Historie
Het CAK wordt opgericht in 1968. Een jaar daarvoor treedt de Algemene Wet Bijzondere Ziektekosten (AWBZ) in werking. Kort gezegd komt die wet erop neer dat we in Nederland mensen niet aan hun lot overlaten als zij tijdelijk of langdurig zorg nodig hebben. Het CAK richt zich op de financiële uitvoering van die wet.
Bescheiden start
De eerste jaren is het CAK vooral een centraal betaalkantoor. De volledige naam luidt dan de Stichting Centraal Administratie Kantoor AWBZ. Met een handjevol personeelsleden zijn de taken aanvankelijk bescheiden. Het CAK keert maandelijks voorschotten uit aan de circa 700 zorginstellingen die AWBZ-zorg verlenen.
Het takenpakket breidt zich al snel uit. Bijvoorbeeld als de regering in 1973 de leeftijdsgrens van de AWBZ verlaagt van 65 jaar naar 18 jaar. Verzekeraars innen de bijdrage voor alle mensen die in een instelling verblijven. Het CAK is de partij die de inningen of inhoudingen controleert.
Groei in taken
Groei is wat het CAK ook de decennia erna kenmerkt. Als in de jaren 80 steeds meer vormen van zorg (zoals wijkverpleging en gezinszorg) onder de AWBZ vallen, groeit het CAK mee.
Halverwege de jaren 90 komt er nog een wettelijke taak bij: de nieuwe regeling eigen bijdrage thuiszorg.
In 2002 fiscaliseert de overheid de eigen bijdrage. Dit houdt in dat het (verzamel)inkomen van een klant bepalend wordt voor de hoogte van de eigen bijdrage. Om die eigen bijdrage uit te rekenen wisselt het CAK gegevens uit met ketenpartners: zorginstellingen, zorgkantoren, gemeenten, de Belastingdienst, het UWV en de Sociale Verzekeringsbank (SVB).
Wmo en Wlz
Door alle contacten met ketenpartners krijgt het CAK steeds meer een coördinerende en centrale rol binnen de zorgketen. In 2007 roept de politiek de Wet maatschappelijke ondersteuning (Wmo) in het leven. Gemeenten krijgen meer zorg- en welzijnstaken toegewezen. Voor de Wmo geldt eveneens een eigen bijdrage. Het CAK berekent en int deze.

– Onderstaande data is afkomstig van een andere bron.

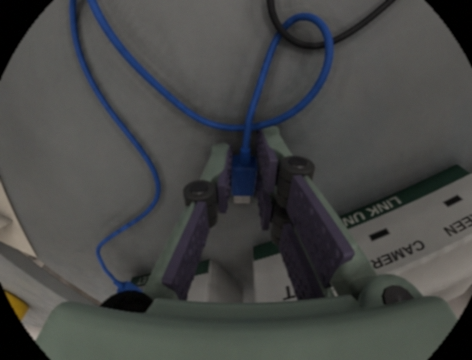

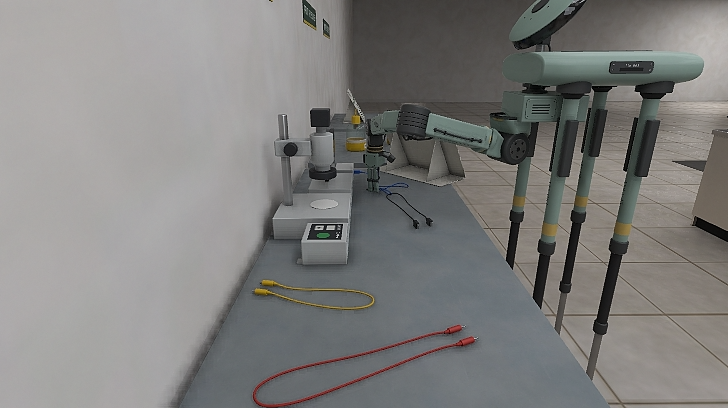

Had het CAK tot die tijd slechts één opdrachtgever, nu komen daar 450 opdrachtgevers bij: de gemeenten. Ook door andere veranderingen op het gebied van zorg en welzijn verandert het takenpakket van het CAK continu. Zo gaat de AWBZ over in nieuwe regelingen als de Wet langdurige zorg.
Daarnaast voert het CAK een tijd lang ook de Wet tegemoetkoming chronisch zieken en gehandicapten (Wtcg) uit. Net als de regeling Compensatie Eigen Risico (Cer). Na hervormingen in de zorg gaan de Wctg en Cer per 2014 over in nieuwe regelingen.
Meer klanten en voorlichting
Door de centrale rol van het CAK binnen de zorgsector krijgt het voorlichten van klanten een steeds prominentere rol. Dat blijkt bijvoorbeeld als het CAK vanaf 2014 ook de organisatie van informatiepunten op zich neemt: tijdelijke contactcenters waar burgers terecht kunnen met vragen, over actuele thema’s als ebola of injectienaalden.
Begonnen als centraal betaalkantoor, met een handjevol medewerkers, groeit het CAK uit tot professionele uitvoeringsorganisatie met honderden medewerkers. Ook de huisvesting groeit mee: was het eerste onderkomen een Haags herenhuis, inmiddels vindt het CAK onderdak in een modern gebouw aan de Beatrixlaan. Sinds 2013 past daar ook een ‘naamsverandering’ bij.
Afkorting als nieuwe naam
Tot 2013 was het CAK een besloten vennootschap, dat publieke taken uitvoerde in opdracht van het ministerie van Volksgezondheid, Welzijn en Sport (VWS). Op 1 januari 2013 maakt het CAK de overstap naar zelfstandig bestuursorgaan (ZBO).
Vanaf dat moment wordt ook de term ‘Centraal Administatie Kantoor’ geschrapt. De letters CAK vormen vanaf dan dus een afkorting die op zichzelf staat.
Als jongste nieuwe taak zijn vanaf 1 januari 2017 de zogeheten burgerregelingen van het Zorginstituut overgeheveld naar het CAK. De regelingen zorgverzekering en buitenland, betalingsachterstand zorgpremie (voorheen regeling wanbetalers), gemoedsbezwaarden en onverzekerbare vreemdelingen komen daarmee terecht bij het CAK.